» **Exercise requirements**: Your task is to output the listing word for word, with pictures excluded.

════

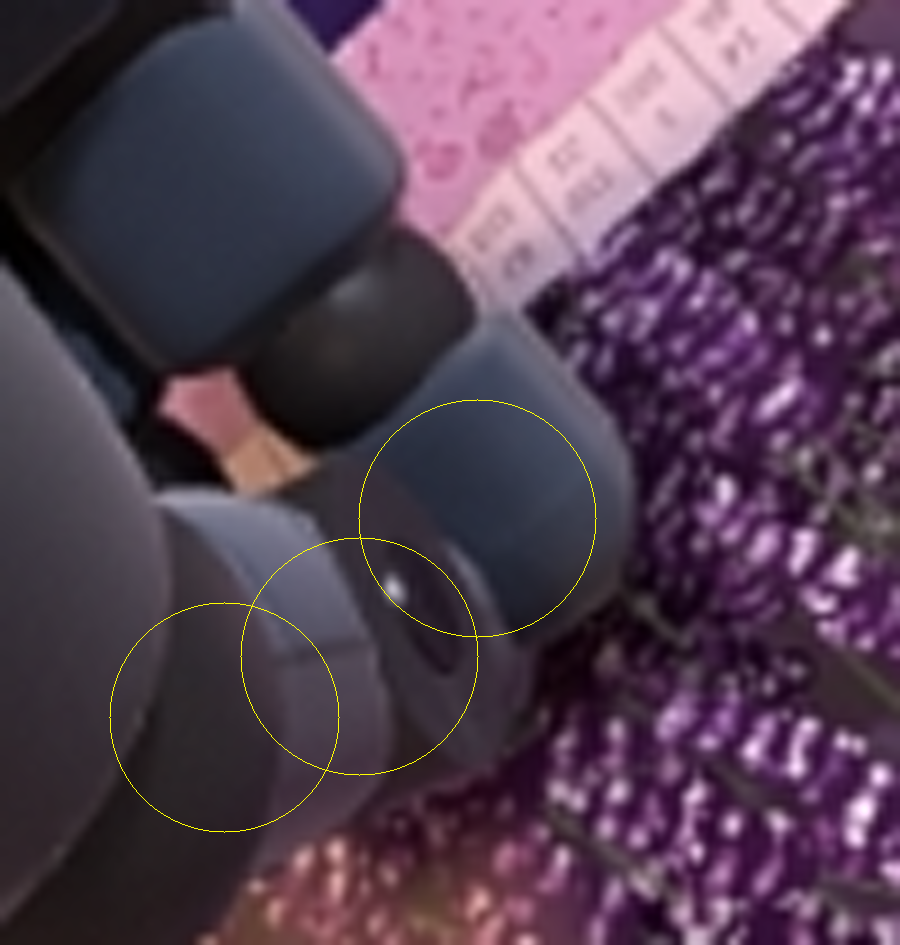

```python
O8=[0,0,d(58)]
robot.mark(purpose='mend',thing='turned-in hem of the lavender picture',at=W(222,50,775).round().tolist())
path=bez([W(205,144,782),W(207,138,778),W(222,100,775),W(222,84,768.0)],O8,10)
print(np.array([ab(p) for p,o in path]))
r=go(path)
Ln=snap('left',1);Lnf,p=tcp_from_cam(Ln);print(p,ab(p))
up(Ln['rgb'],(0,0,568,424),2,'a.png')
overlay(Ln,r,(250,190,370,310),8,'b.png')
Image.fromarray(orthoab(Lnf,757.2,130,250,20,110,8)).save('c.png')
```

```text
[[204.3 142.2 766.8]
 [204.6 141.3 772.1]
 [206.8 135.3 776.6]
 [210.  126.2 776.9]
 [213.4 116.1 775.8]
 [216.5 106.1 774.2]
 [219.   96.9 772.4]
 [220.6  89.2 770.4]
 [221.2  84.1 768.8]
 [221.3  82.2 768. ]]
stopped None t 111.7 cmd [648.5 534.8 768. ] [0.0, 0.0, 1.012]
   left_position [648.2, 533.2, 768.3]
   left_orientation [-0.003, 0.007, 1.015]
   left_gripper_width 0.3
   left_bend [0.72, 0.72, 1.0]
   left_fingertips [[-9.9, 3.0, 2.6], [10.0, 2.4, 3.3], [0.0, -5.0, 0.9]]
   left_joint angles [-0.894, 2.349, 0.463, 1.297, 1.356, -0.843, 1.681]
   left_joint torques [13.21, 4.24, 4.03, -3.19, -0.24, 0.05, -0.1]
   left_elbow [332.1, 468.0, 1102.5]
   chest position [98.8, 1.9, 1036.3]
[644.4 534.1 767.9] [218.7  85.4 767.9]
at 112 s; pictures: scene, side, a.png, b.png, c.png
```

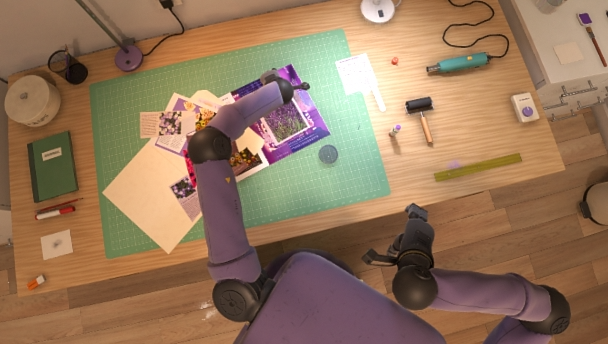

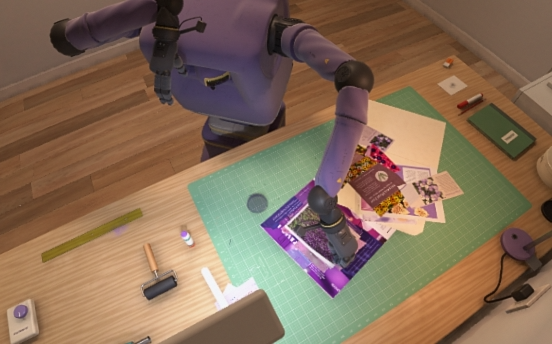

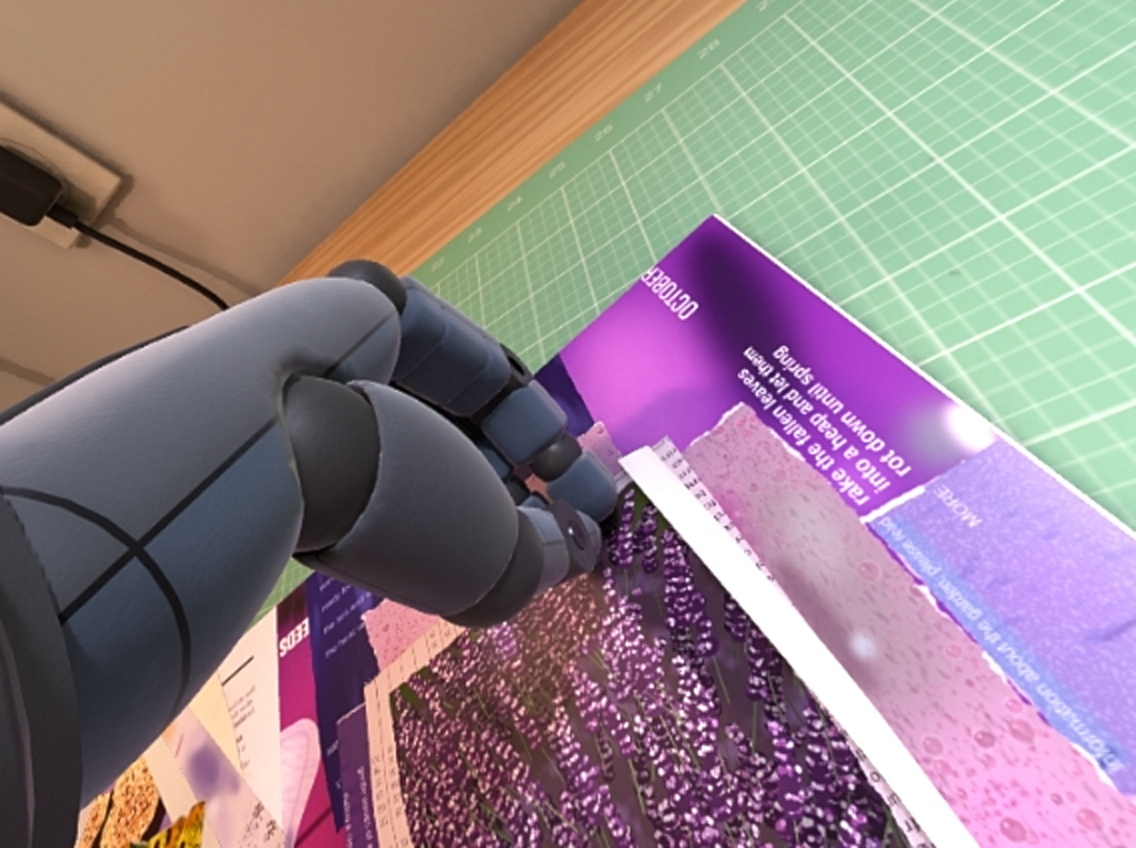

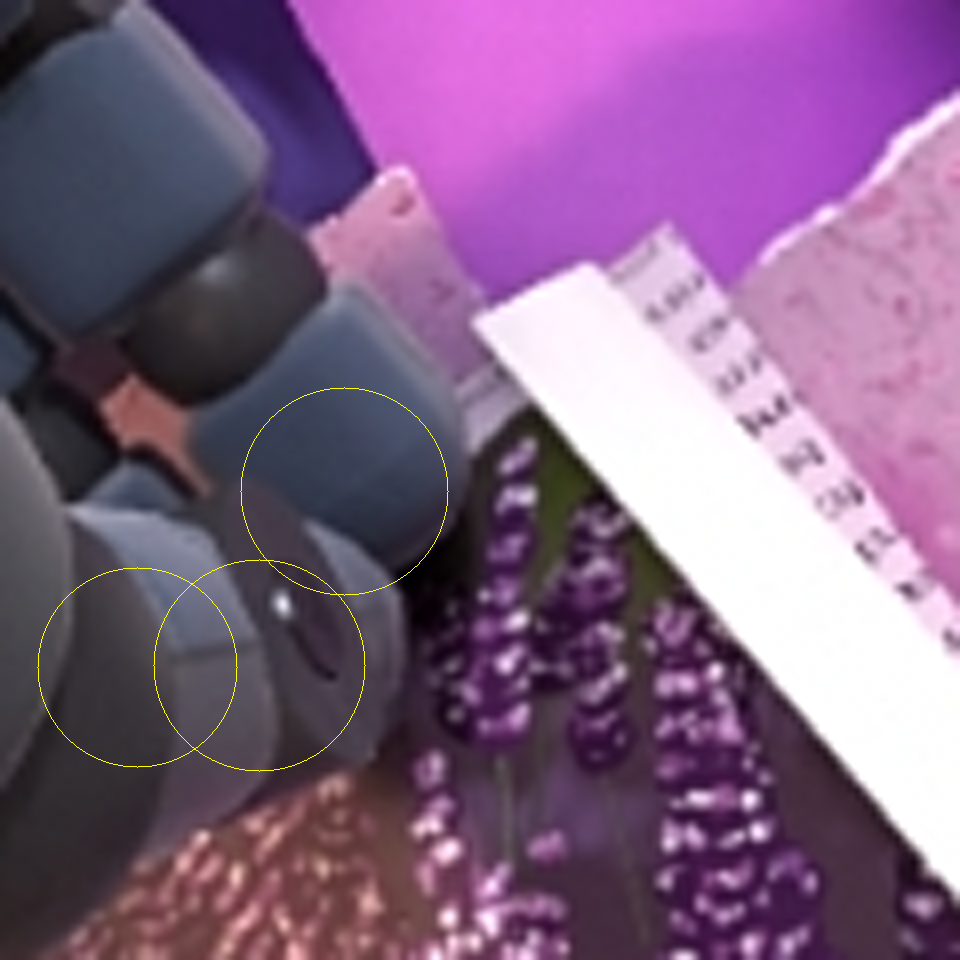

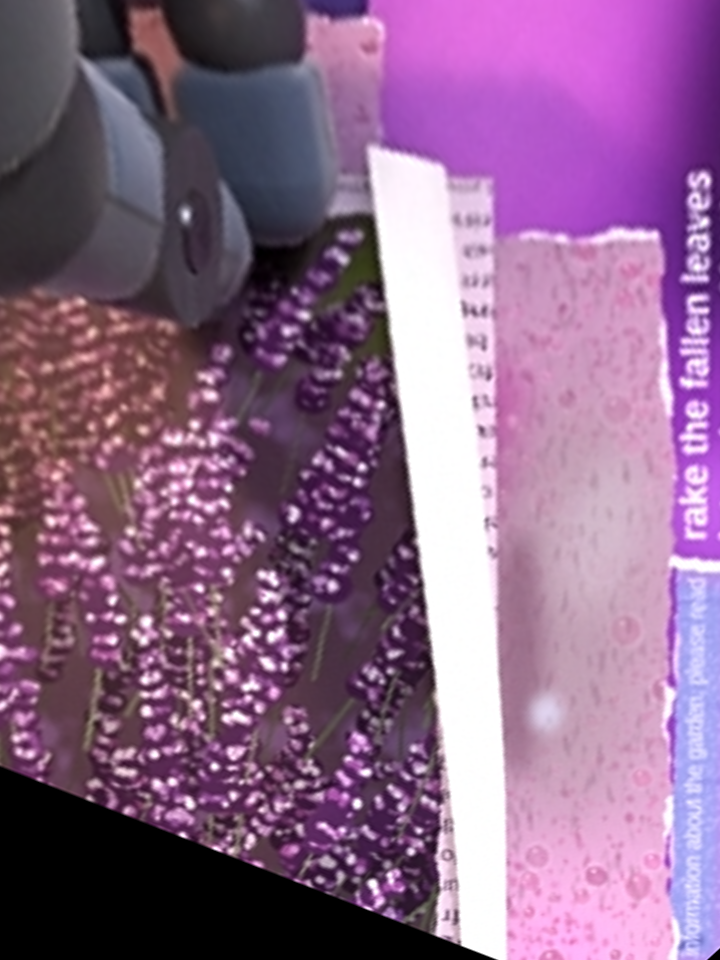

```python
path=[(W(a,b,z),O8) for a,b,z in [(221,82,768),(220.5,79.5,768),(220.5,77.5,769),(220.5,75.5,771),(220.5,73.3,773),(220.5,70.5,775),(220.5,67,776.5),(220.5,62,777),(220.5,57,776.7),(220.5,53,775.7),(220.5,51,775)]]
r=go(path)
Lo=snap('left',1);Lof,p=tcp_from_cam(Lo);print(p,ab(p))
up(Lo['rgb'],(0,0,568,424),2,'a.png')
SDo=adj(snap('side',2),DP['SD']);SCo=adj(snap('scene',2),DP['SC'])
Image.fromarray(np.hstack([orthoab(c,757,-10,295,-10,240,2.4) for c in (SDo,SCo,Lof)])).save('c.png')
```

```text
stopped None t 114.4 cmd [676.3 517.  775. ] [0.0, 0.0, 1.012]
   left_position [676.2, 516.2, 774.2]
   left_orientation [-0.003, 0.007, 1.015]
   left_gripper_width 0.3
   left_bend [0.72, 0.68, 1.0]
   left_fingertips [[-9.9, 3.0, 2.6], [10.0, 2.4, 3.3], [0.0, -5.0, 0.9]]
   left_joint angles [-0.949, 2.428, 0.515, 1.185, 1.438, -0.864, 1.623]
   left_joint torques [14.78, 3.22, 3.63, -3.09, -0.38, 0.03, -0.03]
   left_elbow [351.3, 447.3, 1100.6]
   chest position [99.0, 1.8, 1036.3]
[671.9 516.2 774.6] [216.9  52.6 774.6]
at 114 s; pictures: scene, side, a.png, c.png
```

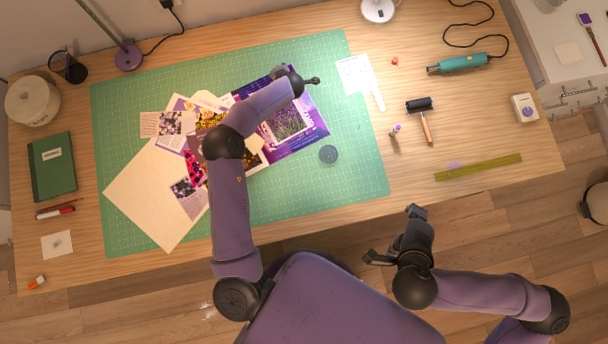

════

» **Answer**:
```python
O8=[0,0,d(58)]
robot.mark(purpose='mend',thing='turned-in hem of the lavender picture',at=W(222,50,775).round().tolist())
path=bez([W(205,144,782),W(207,138,778),W(222,100,775),W(222,84,768.0)],O8,10)
print(np.array([ab(p) for p,o in path]))
r=go(path)
Ln=snap('left',1);Lnf,p=tcp_from_cam(Ln);print(p,ab(p))
up(Ln['rgb'],(0,0,568,424),2,'a.png')
overlay(Ln,r,(250,190,370,310),8,'b.png')
Image.fromarray(orthoab(Lnf,757.2,130,250,20,110,8)).save('c.png')
```

```text
[[204.3 142.2 766.8]
 [204.6 141.3 772.1]
 [206.8 135.3 776.6]
 [210.  126.2 776.9]
 [213.4 116.1 775.8]
 [216.5 106.1 774.2]
 [219.   96.9 772.4]
 [220.6  89.2 770.4]
 [221.2  84.1 768.8]
 [221.3  82.2 768. ]]
stopped None t 111.7 cmd [648.5 534.8 768. ] [0.0, 0.0, 1.012]
   left_position [648.2, 533.2, 768.3]
   left_orientation [-0.003, 0.007, 1.015]
   left_gripper_width 0.3
   left_bend [0.72, 0.72, 1.0]
   left_fingertips [[-9.9, 3.0, 2.6], [10.0, 2.4, 3.3], [0.0, -5.0, 0.9]]
   left_joint angles [-0.894, 2.349, 0.463, 1.297, 1.356, -0.843, 1.681]
   left_joint torques [13.21, 4.24, 4.03, -3.19, -0.24, 0.05, -0.1]
   left_elbow [332.1, 468.0, 1102.5]
   chest position [98.8, 1.9, 1036.3]
[644.4 534.1 767.9] [218.7  85.4 767.9]
at 112 s; pictures: scene, side, a.png, b.png, c.png
```






```python
path=[(W(a,b,z),O8) for a,b,z in [(221,82,768),(220.5,79.5,768),(220.5,77.5,769),(220.5,75.5,771),(220.5,73.3,773),(220.5,70.5,775),(220.5,67,776.5),(220.5,62,777),(220.5,57,776.7),(220.5,53,775.7),(220.5,51,775)]]
r=go(path)
Lo=snap('left',1);Lof,p=tcp_from_cam(Lo);print(p,ab(p))
up(Lo['rgb'],(0,0,568,424),2,'a.png')
SDo=adj(snap('side',2),DP['SD']);SCo=adj(snap('scene',2),DP['SC'])
Image.fromarray(np.hstack([orthoab(c,757,-10,295,-10,240,2.4) for c in (SDo,SCo,Lof)])).save('c.png')
```

```text
stopped None t 114.4 cmd [676.3 517.  775. ] [0.0, 0.0, 1.012]
   left_position [676.2, 516.2, 774.2]
   left_orientation [-0.003, 0.007, 1.015]
   left_gripper_width 0.3
   left_bend [0.72, 0.68, 1.0]
   left_fingertips [[-9.9, 3.0, 2.6], [10.0, 2.4, 3.3], [0.0, -5.0, 0.9]]
   left_joint angles [-0.949, 2.428, 0.515, 1.185, 1.438, -0.864, 1.623]
   left_joint torques [14.78, 3.22, 3.63, -3.09, -0.38, 0.03, -0.03]
   left_elbow [351.3, 447.3, 1100.6]
   chest position [99.0, 1.8, 1036.3]
[671.9 516.2 774.6] [216.9  52.6 774.6]
at 114 s; pictures: scene, side, a.png, c.png
```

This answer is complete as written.